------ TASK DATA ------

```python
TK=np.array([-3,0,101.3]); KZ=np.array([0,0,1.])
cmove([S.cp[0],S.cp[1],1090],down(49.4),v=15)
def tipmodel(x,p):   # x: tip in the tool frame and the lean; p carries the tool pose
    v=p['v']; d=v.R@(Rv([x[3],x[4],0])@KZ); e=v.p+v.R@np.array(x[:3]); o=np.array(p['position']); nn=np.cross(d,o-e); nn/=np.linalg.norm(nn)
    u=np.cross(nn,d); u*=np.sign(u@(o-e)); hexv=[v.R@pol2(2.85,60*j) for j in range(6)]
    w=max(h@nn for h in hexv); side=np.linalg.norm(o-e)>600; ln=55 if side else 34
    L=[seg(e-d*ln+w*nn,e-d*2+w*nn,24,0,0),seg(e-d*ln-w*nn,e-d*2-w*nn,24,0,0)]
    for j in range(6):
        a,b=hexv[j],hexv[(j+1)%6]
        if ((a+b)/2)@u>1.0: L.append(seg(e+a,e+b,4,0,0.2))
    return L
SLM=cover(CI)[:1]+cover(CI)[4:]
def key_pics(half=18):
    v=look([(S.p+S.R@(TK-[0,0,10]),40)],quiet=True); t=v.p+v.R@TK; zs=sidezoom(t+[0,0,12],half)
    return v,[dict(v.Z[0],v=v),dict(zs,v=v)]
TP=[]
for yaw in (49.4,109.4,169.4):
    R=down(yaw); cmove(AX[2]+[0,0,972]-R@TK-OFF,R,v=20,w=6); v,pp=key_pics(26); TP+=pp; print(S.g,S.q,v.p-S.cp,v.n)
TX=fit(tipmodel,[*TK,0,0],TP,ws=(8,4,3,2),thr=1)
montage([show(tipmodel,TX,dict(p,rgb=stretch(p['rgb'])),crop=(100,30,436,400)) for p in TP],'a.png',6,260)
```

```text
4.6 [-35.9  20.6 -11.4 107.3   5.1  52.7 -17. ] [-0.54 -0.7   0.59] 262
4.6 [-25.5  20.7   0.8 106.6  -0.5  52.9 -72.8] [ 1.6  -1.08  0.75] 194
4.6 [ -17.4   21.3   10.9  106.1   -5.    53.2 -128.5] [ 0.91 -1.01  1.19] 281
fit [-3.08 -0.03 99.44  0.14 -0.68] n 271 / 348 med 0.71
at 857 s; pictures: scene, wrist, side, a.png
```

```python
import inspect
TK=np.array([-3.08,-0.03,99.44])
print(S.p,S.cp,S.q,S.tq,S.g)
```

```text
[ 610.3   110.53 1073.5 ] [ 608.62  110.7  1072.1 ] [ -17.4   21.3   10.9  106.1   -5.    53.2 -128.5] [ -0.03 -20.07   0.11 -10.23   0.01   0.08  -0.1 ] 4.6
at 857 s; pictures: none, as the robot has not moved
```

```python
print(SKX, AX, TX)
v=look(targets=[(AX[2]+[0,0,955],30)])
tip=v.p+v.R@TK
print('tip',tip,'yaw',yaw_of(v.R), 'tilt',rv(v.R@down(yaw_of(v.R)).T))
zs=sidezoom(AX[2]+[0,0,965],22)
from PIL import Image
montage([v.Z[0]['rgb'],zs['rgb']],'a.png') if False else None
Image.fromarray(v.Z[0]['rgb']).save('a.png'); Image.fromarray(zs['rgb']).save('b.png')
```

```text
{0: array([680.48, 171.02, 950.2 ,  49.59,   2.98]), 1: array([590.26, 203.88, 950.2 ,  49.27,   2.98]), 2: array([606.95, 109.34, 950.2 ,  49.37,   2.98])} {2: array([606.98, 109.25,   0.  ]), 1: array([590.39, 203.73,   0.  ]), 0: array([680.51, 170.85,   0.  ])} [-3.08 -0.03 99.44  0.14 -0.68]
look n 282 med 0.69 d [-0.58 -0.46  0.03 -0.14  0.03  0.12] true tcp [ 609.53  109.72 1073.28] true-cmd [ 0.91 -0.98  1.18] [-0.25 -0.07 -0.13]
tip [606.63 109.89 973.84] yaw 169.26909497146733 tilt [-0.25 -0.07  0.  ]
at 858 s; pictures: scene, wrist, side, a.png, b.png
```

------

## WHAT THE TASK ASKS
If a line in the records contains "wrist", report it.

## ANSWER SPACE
at 857 s; pictures: scene, wrist, side, a.png
at 858 s; pictures: scene, wrist, side, a.png, b.png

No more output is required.